Светало. У горизонта, где посажена рожь и пшеница, колыхнула алым платком заря. Розовой волной поплыли по бескрайнему небу облака. На всю округу пронеслось громкое противное кваканье. Распелись тоже! Как заводные! Артисты! Небось, радуются тихому утру, новому дню, солнышку. Где-то в траве застрекотали кузнечики. Природа давно проснулась, умылась прозрачной росою, и жизнь забила вовсю ключом.
За деревней у реки возле огромной старой березы стояли парень и девушка. Обоим не больше семнадцати. Чернобровая красавица с вьющейся косой за спиной в белом сарафане прижималась к дереву. Парень, высокий и крепкий в плечах, в зеленой рубахе и серой кепке, стоял рядом. О чем-то беседовали. Разговор вел юноша. Девушка, наклонив голову, молча слушала его. У каждого из нас глубоко в памяти хранится такое утро. Именно такое. Заря, река, дерево… еще бывают качели, скамья, теплый дождь… Как же одинаково мы любим в этом возрасте. Одинаково встречаем рассветы и провожаем закаты. Да и как можно не любить, когда на двоих нам всего тридцать пять лет? Весь мир у наших ног, и все дороги открыты – только выбирай. Юность, юность, как же трепетна ты и прекрасна. Как заря вспыхнешь ярким огнем и уйдешь в бытие, оставив в памяти глубокий теплый след.
Девушка, проведя по коре дерева ладонью, молча пошла вдоль реки. Парень догнал ее, взял за локоть, прижал к себе.
– Настя, – коснулся ее плеча.
– Саша, не надо, – девица наклонила голову. – Не надо.
– Я же приеду.
– Приедешь, – еле слышно произнесла девушка и подняла глаза. – Зачем тогда нужно было говорить… зачем тогда… Я же знала, что поедешь. Захар Дементьевич велит, и поедешь.
– Как я могу отказаться, если народ велит. Люди надеялись на меня, а я им «не хочу». Это ведь тоже не дело.
– Вот и езжай в свой Горький! – девушка попыталась пойти, но парень крепко удержал ее за плечо.
– Меня не будет каких-то девять месяцев. Соскучиться не успеешь, как я ворочусь.
Настя медленно перевела взгляд в сторону, где шумела река, и тихо сказала:
– Клава тоже едет в Горький.
– Ну и что? Подумаешь, Клава. Сдалась тебе эта Клава.
– Я же видела, как она на тебя в клубе смотрит. И подруги мне говорили, что… что нравишься ты ей.
– Глупости.
– А если ты и правда ей нравишься, Саша?
– Мало ли чего из этого.
– И в город она тоже едет осенью.
– Она на бухгалтера поступает. И ни один год там пробудет, – парень улыбнулся. – А я – глазом моргнуть не успеешь, как приеду домой.

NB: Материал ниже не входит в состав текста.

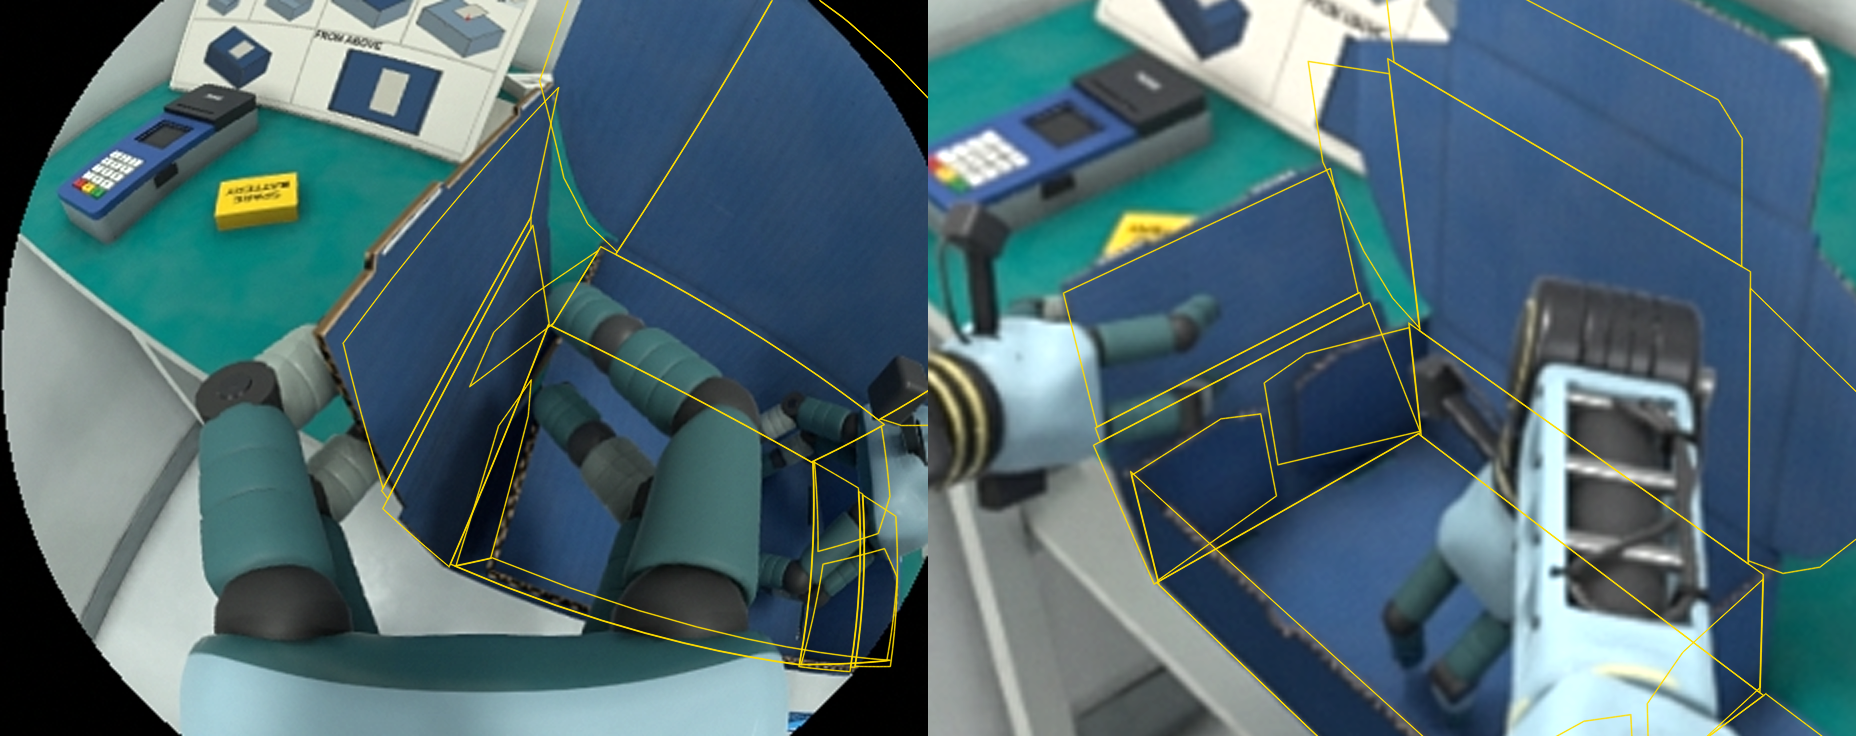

– Это только кажется так, что быстро. А на самом-то деле…
– Я тебе писать буду. Каждый день.
– Ты что?!
– А что?
– Родители еще подумают невесть чего.
– Что же мне теперь и письмо написать нельзя, – в голосе прозвучала обида.
Настя промолчала.
– Хорошо, – не сразу ответила она. – Ты только пиши сестре моей, Маше. А я у ней забирать буду. Ладно?
– Только ты мне тоже пиши, – сказал парень.
– Хорошо, – девушка скромно улыбнулась и медленно пошла, поглядывая на реку. Юноша шел рядом.
Рассвело. Вот ведь тоже – светает и темнеет так, что и не заметишь. Вроде бы только вот-вот, совсем недавно темень стояла несусветная, а сейчас, пожалуйста, вокруг ясно, и стрекочут кузнечики.
– Я вчера к бабе Лизе ходила, матушка за молоком козьим посылала. Пришла, а там Егорка…
– Кто?
– Егорка, – Настя засмеялась. – Козленок. Ох, и забавный, ох, и шустрый. Всю поленницу разворотил окаянный, всех кур распугал. А петуха сам боится. Петух своих курочек в обиду не дает. Прогоняет его. Я сама не видела, мне баба Лиза рассказывала. Забавно, да? – девушка остановилась. – А ведь он слабеньким уродился. Совсем нехороший был. Думали не выкарабкается. А баба Лиза выходила его. В избу забрала, через соску молоком поила. Головку вот так вот одной рукой придерживала, а другой кормила. Теперь вон какой красивый стал. Шустрый – глаз да глаз за ним нужен. Маленький ведь еще, вот и хулиганит.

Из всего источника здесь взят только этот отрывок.